По распоряжению Ефимка для Лукашина быстро раздобыли граненый стакан, поставили ящик из-под конфет (Петр Житов и сам Ефимко сидели на таких ящиках), и пришлось сесть. Не будешь же рубить с ходу!
— Чугаретти, а ты какого хрена? Особое приглашение надо?
Только теперь Лукашин заметил своего шофера Анатолия Чугаева, прозванного так с нынешней весны. Правда, попервости его окрестили было по созвучию имени Тольятти, и простодушный и простоватый Чугаев, когда ему растолковали, кто такой его знаменитый «тезка», от радости был на седьмом небе. Но Петр Житов, человек, по местным масштабам весьма искушенный в политике, сказал:
— Не. Не пойдет.
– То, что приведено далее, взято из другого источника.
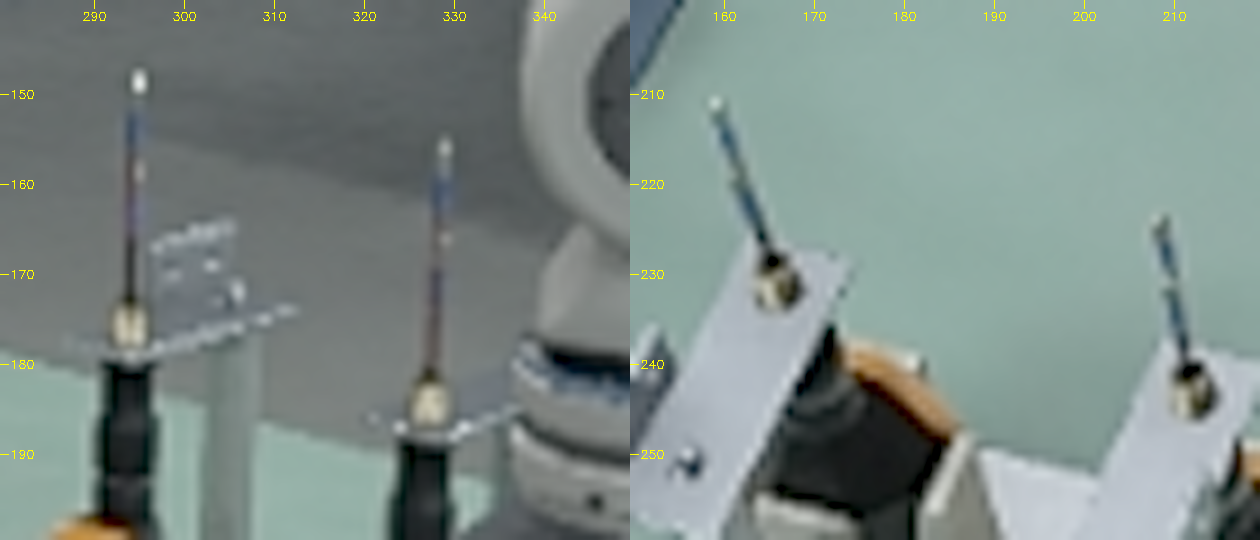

И рылом не вышел, и автобиография не та.
— Ну тогда пущай хоть Чугаретти, что ли, — предложил Аркадий Яковлев. — А то вознесли человека на колокольню и хряп вниз башкой.
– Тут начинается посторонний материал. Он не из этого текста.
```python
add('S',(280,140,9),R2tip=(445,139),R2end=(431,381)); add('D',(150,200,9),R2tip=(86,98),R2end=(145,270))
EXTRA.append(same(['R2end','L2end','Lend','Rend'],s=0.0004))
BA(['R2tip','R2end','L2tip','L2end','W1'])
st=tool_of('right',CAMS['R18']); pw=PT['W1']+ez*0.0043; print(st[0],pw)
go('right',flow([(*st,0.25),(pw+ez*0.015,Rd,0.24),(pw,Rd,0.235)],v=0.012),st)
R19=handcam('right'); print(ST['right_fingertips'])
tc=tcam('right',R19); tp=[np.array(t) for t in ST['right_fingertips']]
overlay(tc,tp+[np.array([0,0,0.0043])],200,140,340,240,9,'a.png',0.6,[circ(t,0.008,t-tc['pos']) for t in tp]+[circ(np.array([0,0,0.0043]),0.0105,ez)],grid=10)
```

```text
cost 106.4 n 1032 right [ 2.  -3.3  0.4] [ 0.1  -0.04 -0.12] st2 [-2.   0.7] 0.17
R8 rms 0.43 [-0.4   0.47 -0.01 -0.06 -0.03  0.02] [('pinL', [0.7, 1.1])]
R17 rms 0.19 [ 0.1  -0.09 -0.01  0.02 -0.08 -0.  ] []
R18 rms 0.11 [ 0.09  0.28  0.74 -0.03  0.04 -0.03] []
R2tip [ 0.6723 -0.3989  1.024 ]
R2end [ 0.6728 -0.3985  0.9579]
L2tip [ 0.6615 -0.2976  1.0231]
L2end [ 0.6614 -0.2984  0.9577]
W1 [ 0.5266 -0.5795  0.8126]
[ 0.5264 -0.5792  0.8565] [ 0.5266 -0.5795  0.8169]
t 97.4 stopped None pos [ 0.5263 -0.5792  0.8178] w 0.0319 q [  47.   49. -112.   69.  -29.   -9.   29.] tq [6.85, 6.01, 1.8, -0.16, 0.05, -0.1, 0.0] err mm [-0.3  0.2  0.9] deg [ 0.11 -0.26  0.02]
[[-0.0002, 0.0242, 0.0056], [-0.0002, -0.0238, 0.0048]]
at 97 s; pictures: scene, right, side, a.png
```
— А это можно, — милостиво разрешил Петр Житов.
Так вот, Чугаретти, которому Лукашин строго-настрого, уезжая в район, наказал день и ночь возить траву на силос, сейчас в своем диковинно красном берете стоял возле полуторки у ворот склада и искоса, воровато, что-то ковыряя сапогом, поглядывал на своего хозяина.
В один миг с Лукашина слетели все обручи, которые он с таким трудом набивал на себя, шагая сюда.
— Я тебе что, что говорил? Калымить?
— Да ты что, понимаешь, товарищ Лукашин, — обиженно забухал Ефимко. — Что значит калымить? Должна же быть у советского человека сознательность…
— Заткнись со своей сознательностью! Сознательность… Я сознательностью твоей коров зимой кормить буду, да?
Чугаретти, виновато горбясь, начал заводить железной рукояткой мотор грузовика. Но тут уж за обиженного вступилась вся шарага: дескать, как же это так? Человек ишачил-ишачил как проклятый, а тут, выходит, напоследок и душу согреть нельзя. Да стограммовка еще в войну прописана нашему брату. Самим наркомом прописана.
Заступничество товарищей едва не довело чувствительного Чугаретти до слез: толстые губы у него завздрагивали, а большие коровьи глаза навыкате налились такой тоской и печалью, что, казалось, во всем мире не было сейчас человека несчастнее его.
— Ладно, — буркнул Лукашин в сторону покорно выжидающего Чугаретти, заправляйся да уматывай поскорей, чтобы глаза мои на тебя не смотрели.
Выпили. Кто крякнул, кто сплюнул, кто полез ложкой или прямо своей пятерней в котелок со свиной тушенкой.